The Chairperson said that the Committee continued to have a headache with the judiciary, in terms of court management. He was not sure how it was possible to get around that one. The NPA had raised that challenge as well. The Committee needed to find a way, whether through the Office of the Chief Justice or the Department of Justice. That ends up with what could only be called cosmetic prosecutions. A matter would sit on the roll for five or six years and what was gained from it? A conviction must be good, but it was a conviction based solely on compliance. It started there and ended there. It was an area to look into.

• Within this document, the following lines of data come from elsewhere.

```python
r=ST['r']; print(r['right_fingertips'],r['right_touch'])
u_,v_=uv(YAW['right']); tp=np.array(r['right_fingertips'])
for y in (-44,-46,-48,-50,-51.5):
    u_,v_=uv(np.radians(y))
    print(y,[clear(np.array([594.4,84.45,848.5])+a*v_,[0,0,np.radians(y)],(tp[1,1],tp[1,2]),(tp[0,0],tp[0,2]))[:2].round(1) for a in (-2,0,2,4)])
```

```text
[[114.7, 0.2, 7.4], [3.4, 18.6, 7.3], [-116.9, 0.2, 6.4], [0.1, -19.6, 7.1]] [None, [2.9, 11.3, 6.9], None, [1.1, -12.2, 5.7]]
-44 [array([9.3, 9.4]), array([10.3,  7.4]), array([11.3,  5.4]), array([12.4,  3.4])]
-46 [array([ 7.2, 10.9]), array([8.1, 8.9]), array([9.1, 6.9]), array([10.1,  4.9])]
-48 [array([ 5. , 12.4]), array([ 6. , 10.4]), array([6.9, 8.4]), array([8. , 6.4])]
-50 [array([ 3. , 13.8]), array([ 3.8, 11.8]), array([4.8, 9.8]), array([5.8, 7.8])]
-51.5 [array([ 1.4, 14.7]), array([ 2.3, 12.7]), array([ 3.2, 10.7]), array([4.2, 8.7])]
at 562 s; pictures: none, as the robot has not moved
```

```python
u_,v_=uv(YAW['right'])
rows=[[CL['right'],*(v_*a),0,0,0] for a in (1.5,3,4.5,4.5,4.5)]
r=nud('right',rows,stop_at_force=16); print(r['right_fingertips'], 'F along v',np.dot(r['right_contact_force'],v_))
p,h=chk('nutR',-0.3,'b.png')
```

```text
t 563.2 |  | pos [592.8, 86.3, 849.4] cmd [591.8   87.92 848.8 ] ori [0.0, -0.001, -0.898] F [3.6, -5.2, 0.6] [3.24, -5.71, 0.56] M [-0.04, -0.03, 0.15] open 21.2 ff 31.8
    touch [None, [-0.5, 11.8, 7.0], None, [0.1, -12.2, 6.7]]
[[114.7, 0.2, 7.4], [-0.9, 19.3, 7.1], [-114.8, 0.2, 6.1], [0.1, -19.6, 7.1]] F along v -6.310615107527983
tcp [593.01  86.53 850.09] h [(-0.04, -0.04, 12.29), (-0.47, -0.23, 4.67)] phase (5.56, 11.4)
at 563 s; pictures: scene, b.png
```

Mr A Lees (DA) said that there were issues in the courts that were beyond the Committee’s purview. It was the Special Tribunal which was an important tool in this respect. The emphasis of this meeting was to look at the progress of these referrals. The Committee had heard a lot about new systems and changes. It was all the important stuff, but the Committee had not heard much about progress. He discussed slide 19 and the 272 referrals declined by the NPA. That was 79% of the referrals being declined by the NPA. He assumed that was after the Hawks had been involved as well. That was a distressingly high number to not be prosecuted. Who was not doing their job here? Or was there a wasting of resources? In something so grossly inefficient, what had the Presidency done to follow up on these 272 cases that were never going to be prosecuted? He noted that the terms blacklisting and restricting were being used as two different processes, where it seemed to him that it was just one process. He was not sure why two different names were being used for the same thing. It was either blacklisting or restricting. Why were two different names being used? He was sure that the people on the street would be quite confused. The lack of action b accounting officers was concerning. Was there a mechanism to follow up on that? It was not a big job to follow up on these referrals. There were some quick wins to show. People needed to see decisiveness. The SIU did the work in terms of Proclamations from the President. Was every single report of the SIU put on to the website and accessible to every South African citizen? He hoped it was, but he was not sure about it.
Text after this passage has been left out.